HISTORICAL INTRODUCTION TO BLACK HOLES
The term “black hole” was introduced by American physicist J.A.Wheeler, because everything including the light, that went into that astronomical zone wasn’t able to get out and consequently it appear black.
In the 18th century Laplace and Michell hypothesized for the first time the existence of a celestial body provided with a greatest mass that was able to cause an escape velocity greater than the speed of light for which neither light was able to resist the strongest gravitational force generated by the celestial body.
This hypothesis got on with Newton’s corpuscular theory of light but not with the wave theory: on this account the concept of black hole was abandoned. Some month after the publication of General Relativity by Einstein (1916) the black hole was again contemplated because gravitation in GR was considered a geometric variation of the space and not a force.

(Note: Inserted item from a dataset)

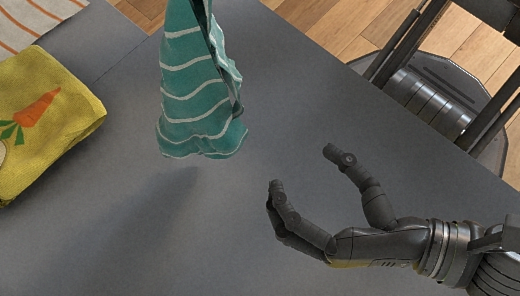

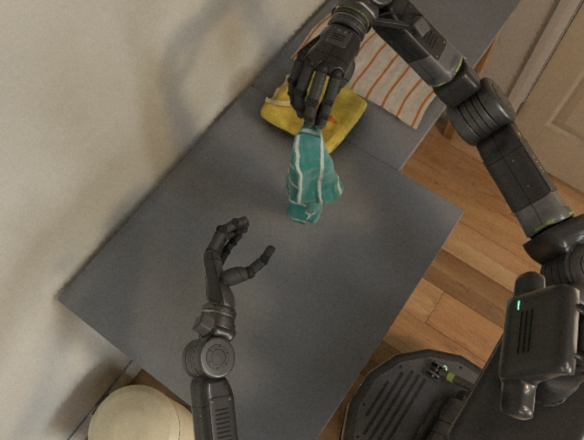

In 1919 Eddington on the occasion of a total solar eclipse[1] measured the deflection of light coming from a remote star when light passed near the sun. He deduced that in place of the sun a greatest celestial mass should have produced a so great deflection of light that this once gone into the even horizon wasn’t able to get out any longer.

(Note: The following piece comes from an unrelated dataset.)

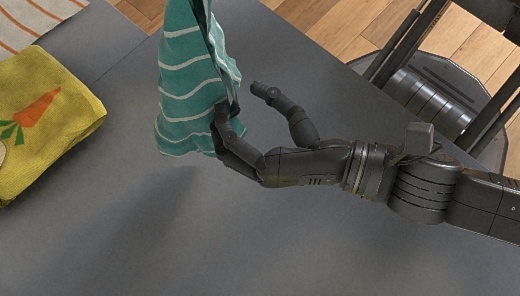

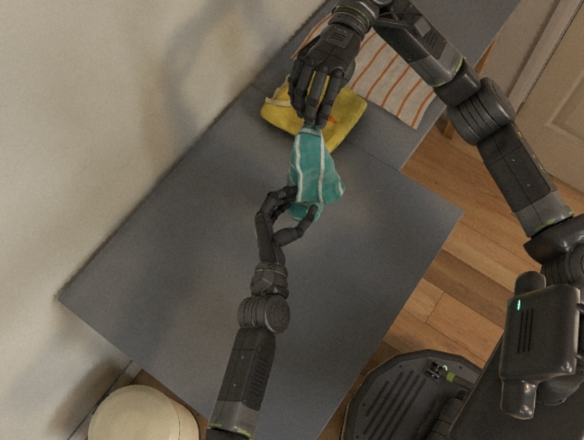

More or less in the same years also Karl Schwarzschild calculated that the black hole should have possessed a greatest mass because the calculus implied a smallest radius of the celestial body (R=2GM/c‚)and consequently in order to have an acceptable value of radius a very great mass was necessary.
FORMATION AND EVOLUTION
It was long questioned whether such objects could actually exist in nature ? or whether they were merely pathological solutions to Einstein’s equations. Einstein himself wrongly thought black holes would not form, because he held that the angular momentum of collapsing particles would stabilize their motion at some radius.
This led the general relativity community to dismiss all results to the contrary for many years. However, a minority of relativists continued to contend that black holes were physical objects, and by the end of the 1960s, they had persuaded the majority of researchers in the field that there is no obstacle to the formation of an event horizon.
Penrose demonstrated that once an event horizon forms, general relativity without quantum mechanics requires that a singularity will form within. Shortly afterwards, Hawking showed that many cosmological solutions that describe the Big Bang have singularities without scalar fields or other exotic matter.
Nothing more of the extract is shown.